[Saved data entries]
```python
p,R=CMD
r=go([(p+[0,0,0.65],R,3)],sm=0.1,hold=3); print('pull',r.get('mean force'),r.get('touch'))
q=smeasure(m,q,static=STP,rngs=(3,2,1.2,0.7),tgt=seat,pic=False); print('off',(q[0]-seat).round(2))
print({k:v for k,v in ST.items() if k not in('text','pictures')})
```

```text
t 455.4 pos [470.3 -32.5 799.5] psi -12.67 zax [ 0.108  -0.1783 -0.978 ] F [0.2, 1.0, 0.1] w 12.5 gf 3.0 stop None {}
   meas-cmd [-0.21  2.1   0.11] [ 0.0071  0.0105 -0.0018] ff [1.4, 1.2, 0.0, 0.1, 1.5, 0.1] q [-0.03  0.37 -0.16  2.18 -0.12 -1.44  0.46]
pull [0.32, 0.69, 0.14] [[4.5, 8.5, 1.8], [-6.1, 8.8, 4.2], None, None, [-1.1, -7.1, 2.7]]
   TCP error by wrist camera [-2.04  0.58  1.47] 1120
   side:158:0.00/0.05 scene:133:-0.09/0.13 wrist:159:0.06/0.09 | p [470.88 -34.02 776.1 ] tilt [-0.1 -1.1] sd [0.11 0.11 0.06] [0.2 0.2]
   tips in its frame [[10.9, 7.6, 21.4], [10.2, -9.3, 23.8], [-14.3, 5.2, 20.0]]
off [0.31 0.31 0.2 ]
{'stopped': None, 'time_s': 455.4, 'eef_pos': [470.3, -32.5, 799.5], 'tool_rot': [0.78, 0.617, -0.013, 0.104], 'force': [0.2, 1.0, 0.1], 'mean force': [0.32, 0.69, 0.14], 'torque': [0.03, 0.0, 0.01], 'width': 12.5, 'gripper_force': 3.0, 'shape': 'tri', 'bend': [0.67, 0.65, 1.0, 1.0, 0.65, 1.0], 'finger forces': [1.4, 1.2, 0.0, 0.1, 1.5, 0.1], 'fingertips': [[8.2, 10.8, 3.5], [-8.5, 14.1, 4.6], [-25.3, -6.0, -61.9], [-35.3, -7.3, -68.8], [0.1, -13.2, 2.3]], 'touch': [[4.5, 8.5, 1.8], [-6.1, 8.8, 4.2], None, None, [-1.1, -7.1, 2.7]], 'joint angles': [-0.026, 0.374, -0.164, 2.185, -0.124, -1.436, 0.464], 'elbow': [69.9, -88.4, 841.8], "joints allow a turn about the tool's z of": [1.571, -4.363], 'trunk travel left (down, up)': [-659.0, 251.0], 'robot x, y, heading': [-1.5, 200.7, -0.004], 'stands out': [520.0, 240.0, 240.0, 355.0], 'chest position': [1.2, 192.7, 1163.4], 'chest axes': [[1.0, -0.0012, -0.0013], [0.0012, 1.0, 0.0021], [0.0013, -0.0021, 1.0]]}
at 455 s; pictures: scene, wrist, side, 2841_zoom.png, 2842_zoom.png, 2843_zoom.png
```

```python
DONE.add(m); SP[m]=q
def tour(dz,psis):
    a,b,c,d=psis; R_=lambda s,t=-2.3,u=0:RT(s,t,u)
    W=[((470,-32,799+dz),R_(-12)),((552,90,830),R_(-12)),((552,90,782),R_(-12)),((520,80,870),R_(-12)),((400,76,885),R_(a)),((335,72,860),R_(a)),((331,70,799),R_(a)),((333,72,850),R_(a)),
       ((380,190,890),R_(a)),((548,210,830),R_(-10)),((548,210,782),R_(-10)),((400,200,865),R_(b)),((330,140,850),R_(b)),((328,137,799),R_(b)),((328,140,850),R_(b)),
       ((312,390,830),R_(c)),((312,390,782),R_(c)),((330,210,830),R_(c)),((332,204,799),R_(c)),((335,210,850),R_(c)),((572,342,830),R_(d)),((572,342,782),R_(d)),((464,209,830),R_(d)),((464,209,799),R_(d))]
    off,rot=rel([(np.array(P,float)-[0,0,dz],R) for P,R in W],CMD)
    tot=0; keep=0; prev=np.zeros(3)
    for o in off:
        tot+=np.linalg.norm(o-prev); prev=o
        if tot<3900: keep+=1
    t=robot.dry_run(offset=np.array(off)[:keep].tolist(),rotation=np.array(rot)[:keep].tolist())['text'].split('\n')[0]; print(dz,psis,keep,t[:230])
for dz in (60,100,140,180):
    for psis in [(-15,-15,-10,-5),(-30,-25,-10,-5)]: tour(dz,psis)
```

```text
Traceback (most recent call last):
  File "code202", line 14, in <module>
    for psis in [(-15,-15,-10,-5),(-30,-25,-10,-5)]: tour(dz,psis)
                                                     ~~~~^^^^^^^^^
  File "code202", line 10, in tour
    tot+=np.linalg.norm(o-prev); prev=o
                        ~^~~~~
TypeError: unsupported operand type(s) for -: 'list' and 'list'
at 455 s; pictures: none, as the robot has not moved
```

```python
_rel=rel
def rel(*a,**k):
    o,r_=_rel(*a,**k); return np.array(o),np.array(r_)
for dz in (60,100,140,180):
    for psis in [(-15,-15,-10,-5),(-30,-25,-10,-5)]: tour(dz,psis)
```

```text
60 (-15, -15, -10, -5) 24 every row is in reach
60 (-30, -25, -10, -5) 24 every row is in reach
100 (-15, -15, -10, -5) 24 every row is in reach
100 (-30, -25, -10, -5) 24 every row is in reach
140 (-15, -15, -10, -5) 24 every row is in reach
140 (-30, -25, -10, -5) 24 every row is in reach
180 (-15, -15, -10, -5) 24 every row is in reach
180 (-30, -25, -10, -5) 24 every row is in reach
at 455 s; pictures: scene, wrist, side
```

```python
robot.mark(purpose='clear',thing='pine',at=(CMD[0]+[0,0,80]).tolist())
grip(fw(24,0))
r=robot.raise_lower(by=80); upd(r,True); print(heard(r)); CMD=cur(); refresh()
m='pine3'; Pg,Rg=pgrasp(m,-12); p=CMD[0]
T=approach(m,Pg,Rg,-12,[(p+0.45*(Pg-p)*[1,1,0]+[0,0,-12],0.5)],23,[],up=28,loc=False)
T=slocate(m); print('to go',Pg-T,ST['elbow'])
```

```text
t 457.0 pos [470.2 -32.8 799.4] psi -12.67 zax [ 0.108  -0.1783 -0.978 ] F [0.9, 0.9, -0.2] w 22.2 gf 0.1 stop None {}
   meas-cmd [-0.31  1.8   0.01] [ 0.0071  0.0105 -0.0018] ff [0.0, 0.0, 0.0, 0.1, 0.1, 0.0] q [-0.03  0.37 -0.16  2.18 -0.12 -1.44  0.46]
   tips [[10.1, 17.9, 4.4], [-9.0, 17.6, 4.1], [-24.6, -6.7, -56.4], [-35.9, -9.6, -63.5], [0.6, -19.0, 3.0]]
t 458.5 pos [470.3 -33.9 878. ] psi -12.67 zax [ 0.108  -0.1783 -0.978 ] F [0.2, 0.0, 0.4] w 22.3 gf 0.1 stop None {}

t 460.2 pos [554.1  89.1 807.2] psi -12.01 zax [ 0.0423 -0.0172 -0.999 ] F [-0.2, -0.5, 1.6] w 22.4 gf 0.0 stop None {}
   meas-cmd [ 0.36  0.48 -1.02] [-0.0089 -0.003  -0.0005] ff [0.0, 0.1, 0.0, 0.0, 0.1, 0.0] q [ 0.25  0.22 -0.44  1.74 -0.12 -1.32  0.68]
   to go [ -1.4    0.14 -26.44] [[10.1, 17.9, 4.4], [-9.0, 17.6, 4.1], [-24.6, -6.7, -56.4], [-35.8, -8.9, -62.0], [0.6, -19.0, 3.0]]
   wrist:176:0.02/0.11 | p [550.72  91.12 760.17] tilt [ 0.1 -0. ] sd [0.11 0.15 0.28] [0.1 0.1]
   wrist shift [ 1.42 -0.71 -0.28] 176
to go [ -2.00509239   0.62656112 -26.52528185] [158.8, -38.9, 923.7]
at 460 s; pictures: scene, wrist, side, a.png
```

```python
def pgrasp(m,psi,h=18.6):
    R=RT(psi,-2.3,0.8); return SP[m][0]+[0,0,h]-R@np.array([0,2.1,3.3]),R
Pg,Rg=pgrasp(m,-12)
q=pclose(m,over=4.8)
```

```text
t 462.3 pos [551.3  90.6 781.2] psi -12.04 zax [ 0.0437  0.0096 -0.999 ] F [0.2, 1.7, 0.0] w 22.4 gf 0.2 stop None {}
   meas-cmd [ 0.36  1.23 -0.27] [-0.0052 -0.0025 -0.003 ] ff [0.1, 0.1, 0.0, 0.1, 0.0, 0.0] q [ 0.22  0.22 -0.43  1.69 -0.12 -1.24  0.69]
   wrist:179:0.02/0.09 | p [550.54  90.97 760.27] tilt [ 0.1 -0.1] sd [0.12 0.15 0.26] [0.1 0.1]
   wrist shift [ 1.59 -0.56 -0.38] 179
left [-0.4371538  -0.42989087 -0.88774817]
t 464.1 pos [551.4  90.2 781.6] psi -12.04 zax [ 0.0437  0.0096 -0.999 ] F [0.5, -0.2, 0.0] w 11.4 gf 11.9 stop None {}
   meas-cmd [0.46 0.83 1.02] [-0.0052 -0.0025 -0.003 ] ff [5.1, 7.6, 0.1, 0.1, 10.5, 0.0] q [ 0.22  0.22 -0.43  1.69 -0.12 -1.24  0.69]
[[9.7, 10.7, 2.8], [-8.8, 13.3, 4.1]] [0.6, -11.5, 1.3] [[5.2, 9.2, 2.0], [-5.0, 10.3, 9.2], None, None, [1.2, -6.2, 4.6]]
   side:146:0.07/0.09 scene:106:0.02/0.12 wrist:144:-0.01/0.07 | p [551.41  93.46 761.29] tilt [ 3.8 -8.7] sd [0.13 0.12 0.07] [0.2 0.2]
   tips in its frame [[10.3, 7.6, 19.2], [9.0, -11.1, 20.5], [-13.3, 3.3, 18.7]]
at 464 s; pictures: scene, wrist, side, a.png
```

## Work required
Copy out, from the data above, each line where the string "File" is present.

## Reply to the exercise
  File "code202", line 14, in <module>
  File "code202", line 10, in tour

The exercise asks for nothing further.